When an angel falls, all hell breaks loose.

Keenan’s wings burned away in the fall. Without his wings, he’s hit with every single human emotion—and need. And his entire focus is on the woman who cost him everything. He hunts Nicole, tracks her, but is stunned to see that the human he knew before is long gone. Nicole changed on that dark night, too. She’s got some new and dangerous accessories—fangs and claws and definite bite because she’s a vampire.

Heaven and hell are after them.

Nicole and Keenan are being hunted. Demons and angels are both closing in. If Nicole and Keenan are to survive, they’ll have to trust each other completely.
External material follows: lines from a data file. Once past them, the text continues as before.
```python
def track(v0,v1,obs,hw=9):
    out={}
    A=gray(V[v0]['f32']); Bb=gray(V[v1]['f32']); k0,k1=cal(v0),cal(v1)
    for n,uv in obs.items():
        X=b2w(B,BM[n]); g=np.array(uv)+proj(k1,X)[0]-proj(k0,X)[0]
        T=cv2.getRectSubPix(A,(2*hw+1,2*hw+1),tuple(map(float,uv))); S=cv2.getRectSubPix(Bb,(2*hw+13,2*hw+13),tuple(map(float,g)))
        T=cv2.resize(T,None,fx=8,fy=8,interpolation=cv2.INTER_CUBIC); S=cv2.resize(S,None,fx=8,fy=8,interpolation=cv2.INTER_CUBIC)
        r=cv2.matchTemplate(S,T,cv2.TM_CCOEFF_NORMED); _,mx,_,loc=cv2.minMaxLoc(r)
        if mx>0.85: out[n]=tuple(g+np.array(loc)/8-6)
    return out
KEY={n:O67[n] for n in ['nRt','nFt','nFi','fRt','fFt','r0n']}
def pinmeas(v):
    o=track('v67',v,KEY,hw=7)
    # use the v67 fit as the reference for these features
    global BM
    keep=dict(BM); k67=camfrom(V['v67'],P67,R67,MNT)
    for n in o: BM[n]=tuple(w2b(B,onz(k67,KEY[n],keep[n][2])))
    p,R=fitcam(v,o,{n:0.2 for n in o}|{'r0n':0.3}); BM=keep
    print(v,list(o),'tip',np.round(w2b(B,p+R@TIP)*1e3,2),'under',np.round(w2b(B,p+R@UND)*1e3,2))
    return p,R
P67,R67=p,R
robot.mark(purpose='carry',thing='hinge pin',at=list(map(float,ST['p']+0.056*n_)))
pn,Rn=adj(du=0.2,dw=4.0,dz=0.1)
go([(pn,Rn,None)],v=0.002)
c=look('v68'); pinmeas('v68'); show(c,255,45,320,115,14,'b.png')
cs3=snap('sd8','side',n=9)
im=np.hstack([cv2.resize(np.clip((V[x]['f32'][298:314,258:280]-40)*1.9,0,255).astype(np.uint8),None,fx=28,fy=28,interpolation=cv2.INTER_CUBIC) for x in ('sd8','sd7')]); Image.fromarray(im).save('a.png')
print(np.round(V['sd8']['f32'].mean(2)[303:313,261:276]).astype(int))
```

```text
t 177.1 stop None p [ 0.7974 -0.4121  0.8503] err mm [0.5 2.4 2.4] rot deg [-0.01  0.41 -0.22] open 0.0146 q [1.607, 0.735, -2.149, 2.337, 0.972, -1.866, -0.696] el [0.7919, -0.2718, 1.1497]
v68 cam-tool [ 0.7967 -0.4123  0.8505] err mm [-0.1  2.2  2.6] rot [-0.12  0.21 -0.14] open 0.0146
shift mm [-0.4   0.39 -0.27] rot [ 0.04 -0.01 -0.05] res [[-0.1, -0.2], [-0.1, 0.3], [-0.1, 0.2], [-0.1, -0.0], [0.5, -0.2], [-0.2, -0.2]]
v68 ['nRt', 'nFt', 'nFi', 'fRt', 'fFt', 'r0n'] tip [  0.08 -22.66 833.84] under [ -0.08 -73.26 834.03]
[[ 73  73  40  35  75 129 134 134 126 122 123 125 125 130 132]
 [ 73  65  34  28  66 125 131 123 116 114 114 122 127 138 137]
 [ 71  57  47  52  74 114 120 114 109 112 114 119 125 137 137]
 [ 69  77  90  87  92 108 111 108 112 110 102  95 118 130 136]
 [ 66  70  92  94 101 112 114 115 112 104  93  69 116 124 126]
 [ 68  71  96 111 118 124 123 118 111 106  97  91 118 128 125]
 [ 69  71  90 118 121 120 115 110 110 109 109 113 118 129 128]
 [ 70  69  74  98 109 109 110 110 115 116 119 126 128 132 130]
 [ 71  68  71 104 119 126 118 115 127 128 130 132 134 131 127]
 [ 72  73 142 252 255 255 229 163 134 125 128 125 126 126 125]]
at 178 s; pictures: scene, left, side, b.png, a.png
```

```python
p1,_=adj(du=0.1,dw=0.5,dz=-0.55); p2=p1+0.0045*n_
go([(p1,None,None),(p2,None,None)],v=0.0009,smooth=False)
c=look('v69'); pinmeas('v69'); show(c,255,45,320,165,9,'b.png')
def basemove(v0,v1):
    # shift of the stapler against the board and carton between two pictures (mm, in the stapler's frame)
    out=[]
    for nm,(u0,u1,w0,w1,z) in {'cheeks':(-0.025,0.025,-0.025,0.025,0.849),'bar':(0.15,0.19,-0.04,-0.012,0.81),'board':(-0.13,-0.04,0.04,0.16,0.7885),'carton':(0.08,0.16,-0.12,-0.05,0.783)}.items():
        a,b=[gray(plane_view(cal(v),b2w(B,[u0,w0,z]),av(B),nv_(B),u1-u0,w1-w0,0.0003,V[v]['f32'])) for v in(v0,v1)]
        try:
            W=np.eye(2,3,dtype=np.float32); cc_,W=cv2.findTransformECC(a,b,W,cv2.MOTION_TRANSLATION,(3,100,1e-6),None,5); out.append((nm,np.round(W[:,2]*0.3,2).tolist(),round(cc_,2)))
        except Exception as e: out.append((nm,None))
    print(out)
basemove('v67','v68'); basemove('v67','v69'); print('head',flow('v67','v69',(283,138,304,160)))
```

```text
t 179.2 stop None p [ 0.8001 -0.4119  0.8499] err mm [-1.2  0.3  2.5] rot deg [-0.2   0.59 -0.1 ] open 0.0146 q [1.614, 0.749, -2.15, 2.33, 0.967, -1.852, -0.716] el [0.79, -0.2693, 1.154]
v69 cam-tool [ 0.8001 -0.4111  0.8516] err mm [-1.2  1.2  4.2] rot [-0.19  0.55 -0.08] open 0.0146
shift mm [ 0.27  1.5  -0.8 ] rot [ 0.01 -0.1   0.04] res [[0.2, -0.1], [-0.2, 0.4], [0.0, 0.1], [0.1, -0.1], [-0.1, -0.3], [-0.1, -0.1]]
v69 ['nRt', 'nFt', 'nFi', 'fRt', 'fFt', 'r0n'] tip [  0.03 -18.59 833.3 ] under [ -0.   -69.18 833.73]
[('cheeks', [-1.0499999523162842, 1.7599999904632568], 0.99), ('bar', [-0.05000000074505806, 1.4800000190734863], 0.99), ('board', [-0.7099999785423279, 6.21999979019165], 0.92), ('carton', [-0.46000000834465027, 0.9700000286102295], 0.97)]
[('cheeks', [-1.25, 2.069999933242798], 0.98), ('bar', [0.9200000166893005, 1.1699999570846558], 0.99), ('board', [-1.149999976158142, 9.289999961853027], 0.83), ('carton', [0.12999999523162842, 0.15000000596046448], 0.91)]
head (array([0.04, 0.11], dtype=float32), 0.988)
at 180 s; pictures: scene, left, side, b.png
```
A vampire and a Fallen aren’t supposed to bond, and they sure aren’t supposed to become mates, but some desires just can’t be contained. Keenan has been tied to Nicole from the moment he first saw her. Human, vampire—doesn’t matter to him. Nicole is his, and he will wreck the world to keep her safe.

He fell for her. She will belong only to him.

ANGEL OF DARKNESS was originally released by Kensington Publishing in December of 2011. The hero knows nothing of human needs, but he’s about to experience a whole new world after falling for his vampire. How far will an angel go in order to protect the woman he wants above all others? Get ready to find out. Hope you enjoy the fall…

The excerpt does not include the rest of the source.